You are making a JSONP request, but the server is responding with JSON.

The browser is refusing to try to treat the JSON as JSONP because it would be a security risk. (If the browser did try to treat the JSON as JSONP then it would, at best, fail).

See this question for more details on what JSONP is. Note that is a nasty hack to work around the Same Origin Policy that was used before CORS was available. CORS is a much cleaner, safer, and more powerful solution to the problem.


It looks like you are trying to make a cross-origin request and are throwing everything you can think of at it in one massive pile of conflicting instructions.

You need to understand how the Same Origin policy works.

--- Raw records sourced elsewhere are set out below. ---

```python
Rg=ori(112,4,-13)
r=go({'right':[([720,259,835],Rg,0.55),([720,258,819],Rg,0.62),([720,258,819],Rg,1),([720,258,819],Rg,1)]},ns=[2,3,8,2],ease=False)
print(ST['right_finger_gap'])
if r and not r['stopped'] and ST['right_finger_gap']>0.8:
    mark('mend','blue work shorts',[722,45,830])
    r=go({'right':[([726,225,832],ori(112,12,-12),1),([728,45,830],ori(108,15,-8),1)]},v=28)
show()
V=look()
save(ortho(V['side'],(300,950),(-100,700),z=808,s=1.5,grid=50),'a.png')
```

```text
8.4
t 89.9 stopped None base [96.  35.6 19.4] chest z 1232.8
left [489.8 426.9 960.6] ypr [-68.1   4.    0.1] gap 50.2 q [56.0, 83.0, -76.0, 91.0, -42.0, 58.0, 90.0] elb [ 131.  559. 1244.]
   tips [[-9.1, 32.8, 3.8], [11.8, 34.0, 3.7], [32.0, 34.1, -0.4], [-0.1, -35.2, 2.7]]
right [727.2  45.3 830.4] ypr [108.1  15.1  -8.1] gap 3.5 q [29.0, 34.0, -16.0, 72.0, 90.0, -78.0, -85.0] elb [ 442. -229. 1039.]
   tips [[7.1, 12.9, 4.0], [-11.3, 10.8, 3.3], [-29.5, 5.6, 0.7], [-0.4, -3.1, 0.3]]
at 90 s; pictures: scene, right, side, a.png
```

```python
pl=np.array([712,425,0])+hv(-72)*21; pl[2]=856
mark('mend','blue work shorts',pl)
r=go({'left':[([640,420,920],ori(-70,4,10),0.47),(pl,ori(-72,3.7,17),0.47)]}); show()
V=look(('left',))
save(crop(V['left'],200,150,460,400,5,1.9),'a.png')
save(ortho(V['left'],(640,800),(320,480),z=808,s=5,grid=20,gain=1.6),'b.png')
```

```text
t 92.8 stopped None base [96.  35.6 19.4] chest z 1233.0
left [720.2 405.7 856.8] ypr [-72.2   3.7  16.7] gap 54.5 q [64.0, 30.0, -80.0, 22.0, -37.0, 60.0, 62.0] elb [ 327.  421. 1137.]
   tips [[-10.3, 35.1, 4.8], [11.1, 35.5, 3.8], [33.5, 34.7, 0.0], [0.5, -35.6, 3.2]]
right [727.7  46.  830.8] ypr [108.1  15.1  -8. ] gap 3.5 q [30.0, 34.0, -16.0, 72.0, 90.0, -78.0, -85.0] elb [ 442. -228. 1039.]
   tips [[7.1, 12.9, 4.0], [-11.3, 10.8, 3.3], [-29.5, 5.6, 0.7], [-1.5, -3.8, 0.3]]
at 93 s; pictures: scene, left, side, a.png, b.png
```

See this question for an in-depth guide.


Now a few notes about your code:

contentType: 'application/json',
  • This is ignored when you use JSONP
  • You are making a GET request. There is no request body to describe the type of.
  • This will make a cross-origin request non-simple, meaning that as well as basic CORS permissions, you also need to deal with a pre-flight.

Remove that.

 dataType:'jsonp',
  • The server is not responding with JSONP.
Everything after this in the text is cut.